German silver miners were brought to Cornwall, England, to train farmers in the art of mining in the 1600s. I doubt they realized that the skills they taught to Cornish miners would spread all over the world. Using huge, steam-powered pumps to dewater mines and safe fuses to ignite gunpowder, Cornish miners—we call them Cousin Jacks—developed a host of mines here in America and in Mexico, Australia, and South America. German miners were brought to Cornwall when it was realized that the southwestern part of England was a very rich mineral province. Initial mining simply dug out the veins of copper, tin, lead, iron and arsenic that could be seen in the exposed cliffs overlooking the Atlantic Ocean.

By the 18th century, dozens of mine shafts had been sunk in Cornwall and neighboring Devon following these metal veins, which were rich in mineral species. These were not the usual copper species like azurite and malachite, but copper joined with arsenic and iron and lead to create a suite of minerals that included some new species.
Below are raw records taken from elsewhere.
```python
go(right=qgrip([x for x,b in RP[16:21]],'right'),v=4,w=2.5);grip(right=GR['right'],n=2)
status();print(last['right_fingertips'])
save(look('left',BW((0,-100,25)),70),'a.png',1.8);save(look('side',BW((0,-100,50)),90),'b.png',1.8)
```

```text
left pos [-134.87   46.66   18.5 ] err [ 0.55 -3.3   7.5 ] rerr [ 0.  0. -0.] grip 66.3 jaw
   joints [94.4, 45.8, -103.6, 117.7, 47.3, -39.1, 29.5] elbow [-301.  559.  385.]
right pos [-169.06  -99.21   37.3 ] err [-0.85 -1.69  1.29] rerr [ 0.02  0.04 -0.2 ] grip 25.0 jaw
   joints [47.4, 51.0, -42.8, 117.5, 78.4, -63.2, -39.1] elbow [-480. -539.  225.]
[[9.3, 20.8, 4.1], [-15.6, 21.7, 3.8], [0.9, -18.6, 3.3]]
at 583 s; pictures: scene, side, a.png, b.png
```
England is an island nation and depends on a huge fleet of ships—wooden ships, in those days—to supply the nation with goods from all over the world and to protect the country from invasion. This was a time of worldwide exploration and colonization, and sailing ships were the means of doing it. The problem with wooden ships is that the wood has to be protected from creatures that burrow into it and weaken it. Enter sheets of copper, which were used to sheath the hulls for protection.